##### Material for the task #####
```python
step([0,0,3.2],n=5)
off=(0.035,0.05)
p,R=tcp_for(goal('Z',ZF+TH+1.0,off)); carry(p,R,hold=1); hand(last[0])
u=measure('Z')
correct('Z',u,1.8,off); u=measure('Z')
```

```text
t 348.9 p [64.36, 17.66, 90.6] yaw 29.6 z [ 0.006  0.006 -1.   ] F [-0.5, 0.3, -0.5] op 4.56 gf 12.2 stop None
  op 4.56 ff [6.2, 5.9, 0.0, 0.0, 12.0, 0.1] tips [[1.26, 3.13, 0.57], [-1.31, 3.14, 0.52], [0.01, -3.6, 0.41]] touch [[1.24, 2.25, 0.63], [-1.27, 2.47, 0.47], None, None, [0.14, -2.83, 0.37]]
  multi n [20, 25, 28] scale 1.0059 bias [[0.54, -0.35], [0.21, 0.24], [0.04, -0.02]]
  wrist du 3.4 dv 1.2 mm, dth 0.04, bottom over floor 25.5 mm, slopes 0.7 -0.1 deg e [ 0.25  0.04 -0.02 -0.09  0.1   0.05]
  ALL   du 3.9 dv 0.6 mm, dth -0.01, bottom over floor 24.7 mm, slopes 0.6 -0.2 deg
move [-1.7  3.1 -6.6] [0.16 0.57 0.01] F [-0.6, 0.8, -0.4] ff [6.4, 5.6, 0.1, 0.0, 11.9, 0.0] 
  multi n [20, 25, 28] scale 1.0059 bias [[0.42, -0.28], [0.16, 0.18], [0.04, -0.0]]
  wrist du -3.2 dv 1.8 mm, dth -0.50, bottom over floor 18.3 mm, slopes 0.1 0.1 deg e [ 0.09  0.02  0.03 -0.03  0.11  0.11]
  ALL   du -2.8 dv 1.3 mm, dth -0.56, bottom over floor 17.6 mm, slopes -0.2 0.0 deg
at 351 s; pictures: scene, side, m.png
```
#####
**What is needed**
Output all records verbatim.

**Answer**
```python
step([0,0,3.2],n=5)
off=(0.035,0.05)
p,R=tcp_for(goal('Z',ZF+TH+1.0,off)); carry(p,R,hold=1); hand(last[0])
u=measure('Z')
correct('Z',u,1.8,off); u=measure('Z')
```

```text
t 348.9 p [64.36, 17.66, 90.6] yaw 29.6 z [ 0.006  0.006 -1.   ] F [-0.5, 0.3, -0.5] op 4.56 gf 12.2 stop None
  op 4.56 ff [6.2, 5.9, 0.0, 0.0, 12.0, 0.1] tips [[1.26, 3.13, 0.57], [-1.31, 3.14, 0.52], [0.01, -3.6, 0.41]] touch [[1.24, 2.25, 0.63], [-1.27, 2.47, 0.47], None, None, [0.14, -2.83, 0.37]]
  multi n [20, 25, 28] scale 1.0059 bias [[0.54, -0.35], [0.21, 0.24], [0.04, -0.02]]
  wrist du 3.4 dv 1.2 mm, dth 0.04, bottom over floor 25.5 mm, slopes 0.7 -0.1 deg e [ 0.25  0.04 -0.02 -0.09  0.1   0.05]
  ALL   du 3.9 dv 0.6 mm, dth -0.01, bottom over floor 24.7 mm, slopes 0.6 -0.2 deg
move [-1.7  3.1 -6.6] [0.16 0.57 0.01] F [-0.6, 0.8, -0.4] ff [6.4, 5.6, 0.1, 0.0, 11.9, 0.0] 
  multi n [20, 25, 28] scale 1.0059 bias [[0.42, -0.28], [0.16, 0.18], [0.04, -0.0]]
  wrist du -3.2 dv 1.8 mm, dth -0.50, bottom over floor 18.3 mm, slopes 0.1 0.1 deg e [ 0.09  0.02  0.03 -0.03  0.11  0.11]
  ALL   du -2.8 dv 1.3 mm, dth -0.56, bottom over floor 17.6 mm, slopes -0.2 0.0 deg
at 351 s; pictures: scene, side, m.png
```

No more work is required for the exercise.